Site icon Faith in the Struggle

Drive-Thru Mistakes

And her brother Absalom said to her, “Has Amnon your brother been with you? Now hold your peace, my sister. He is your brother; do not take this to heart.” So Tamar lived, a desolate woman, in her brother Absalom’s house. 2 Samuel 13:20

I don’t like the fast-food drive-thru for many reasons, but one of them is that my order gets messed up about 50% of the time. By the time I drive away and realize I got the wrong burger though, it’s too late. I’m stuck with that burger . . . and probably no fries. The reason I say I’m stuck with the wrong order is that I’m simply not going back to complain. I didn’t want to go through the drive-thru in the first place and I’m definitely not going to go back a second time to fix the problem. I don’t like making waves and I don’t like complaining. I’d rather just eat the wrong burger . . . and I didn’t need those fries anyway. My wife, however, would appropriately go back. She wouldn’t be rude. She would simply address the mistake and ask that it be fixed. Me? I’d just move on and pretend nothing happened.

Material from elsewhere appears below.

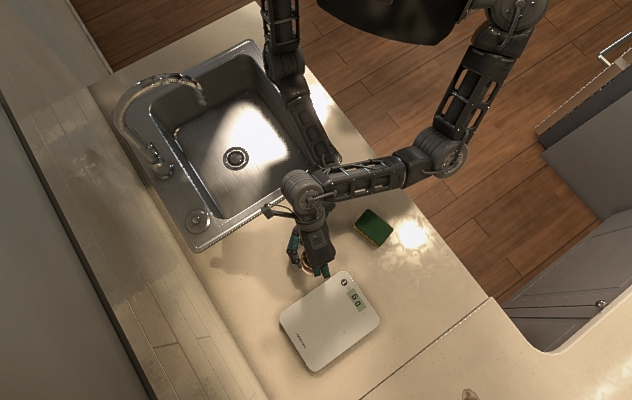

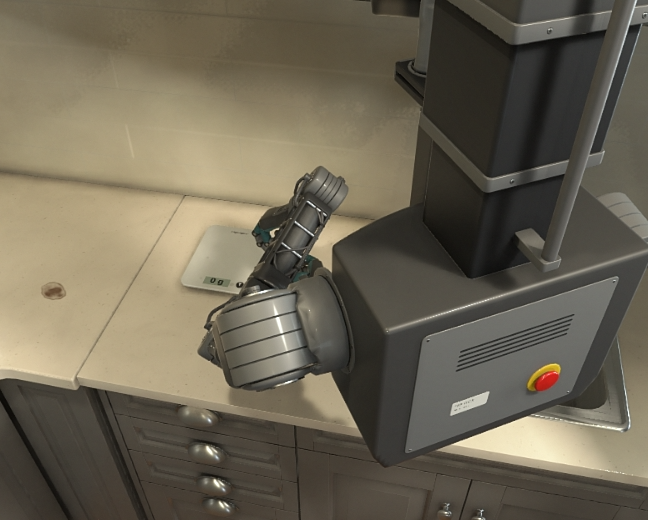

This may be amusing at the drive-thru, but it can be a profoundly unhealthy behavior when applied to larger conflicts. I’m not alone though. Many of us would prefer to simply sweep mistakes, injuries, and offenses under the rug. This was illustrated in today’s passage, which tells of the aftermath of Amnon’s (King David’s son) rape of his half-sister Tamar. After the event, Tamar went to her brother, Absalom, who deduced what had happened. Absalom was angry at Amnon, later killing him for the offense, but at the time, he dismissed Tamar’s feelings, simply telling her to keep quiet and not to worry about it.

I’m sure there are cultural differences that I can’t appreciate, but I can’t imagine this was healthy for Tamar. She’d just been raped by her half-brother. She needed support and likely wanted justice. She got neither. Rather, she was told to keep her mouth shut and pretend it never happened. The passage goes on to say that she lived out her days in loneliness as a desolate woman.

I’m not excusing Absalom’s indifference, but I do understand it. Often, it’s just easier to pretend that nothing happened. Inaction though, is its own sin when, like Absalom, I sweep someone else’s pain under the rug. It’s a profoundly selfish thing to avoid discomfort at another’s expense. In doing so, I sacrifice the needs of the other at the altar of self. If it’s my order that’s ruined at the drive-thru, it’s one thing to let it go. If it’s my wife’s order that’s ruined, then it’s wrong for me to avoid inconvenience at her expense.